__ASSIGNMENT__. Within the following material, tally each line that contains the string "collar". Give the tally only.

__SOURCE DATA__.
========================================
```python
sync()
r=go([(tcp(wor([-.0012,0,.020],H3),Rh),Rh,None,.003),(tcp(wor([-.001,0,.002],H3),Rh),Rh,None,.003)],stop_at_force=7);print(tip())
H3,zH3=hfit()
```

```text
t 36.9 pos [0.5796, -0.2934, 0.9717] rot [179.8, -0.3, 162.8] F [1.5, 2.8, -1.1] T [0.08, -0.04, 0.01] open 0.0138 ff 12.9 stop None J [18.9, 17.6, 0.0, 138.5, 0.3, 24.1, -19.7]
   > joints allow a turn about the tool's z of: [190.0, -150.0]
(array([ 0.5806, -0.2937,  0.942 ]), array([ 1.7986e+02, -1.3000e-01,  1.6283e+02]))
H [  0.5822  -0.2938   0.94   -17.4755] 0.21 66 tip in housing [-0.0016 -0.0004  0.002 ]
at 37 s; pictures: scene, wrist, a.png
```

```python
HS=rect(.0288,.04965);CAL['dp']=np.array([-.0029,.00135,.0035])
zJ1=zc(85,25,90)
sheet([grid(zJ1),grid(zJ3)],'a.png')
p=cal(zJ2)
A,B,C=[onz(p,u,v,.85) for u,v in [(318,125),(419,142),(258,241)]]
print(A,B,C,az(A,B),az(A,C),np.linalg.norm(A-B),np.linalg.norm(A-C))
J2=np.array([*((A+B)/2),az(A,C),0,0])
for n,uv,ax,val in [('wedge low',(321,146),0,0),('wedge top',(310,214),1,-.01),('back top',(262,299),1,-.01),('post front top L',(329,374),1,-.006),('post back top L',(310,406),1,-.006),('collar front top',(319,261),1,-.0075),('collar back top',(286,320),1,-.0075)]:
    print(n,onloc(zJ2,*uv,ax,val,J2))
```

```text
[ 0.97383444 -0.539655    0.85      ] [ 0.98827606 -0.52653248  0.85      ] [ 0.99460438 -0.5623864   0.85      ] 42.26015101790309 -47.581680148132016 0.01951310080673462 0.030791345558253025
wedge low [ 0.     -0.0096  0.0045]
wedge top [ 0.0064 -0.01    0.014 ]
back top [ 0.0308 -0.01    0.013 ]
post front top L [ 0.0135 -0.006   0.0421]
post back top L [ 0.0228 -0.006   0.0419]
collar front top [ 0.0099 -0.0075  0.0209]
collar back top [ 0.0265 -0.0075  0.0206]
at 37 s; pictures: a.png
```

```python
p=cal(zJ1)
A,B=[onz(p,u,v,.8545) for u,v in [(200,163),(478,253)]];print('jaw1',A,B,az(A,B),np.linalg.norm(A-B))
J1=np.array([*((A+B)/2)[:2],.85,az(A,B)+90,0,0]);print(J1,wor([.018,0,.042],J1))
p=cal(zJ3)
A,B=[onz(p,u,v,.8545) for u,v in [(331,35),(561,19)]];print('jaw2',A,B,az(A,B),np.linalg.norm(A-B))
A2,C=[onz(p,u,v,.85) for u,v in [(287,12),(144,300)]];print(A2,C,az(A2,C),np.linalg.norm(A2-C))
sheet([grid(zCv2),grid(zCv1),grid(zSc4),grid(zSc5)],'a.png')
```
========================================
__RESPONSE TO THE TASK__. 3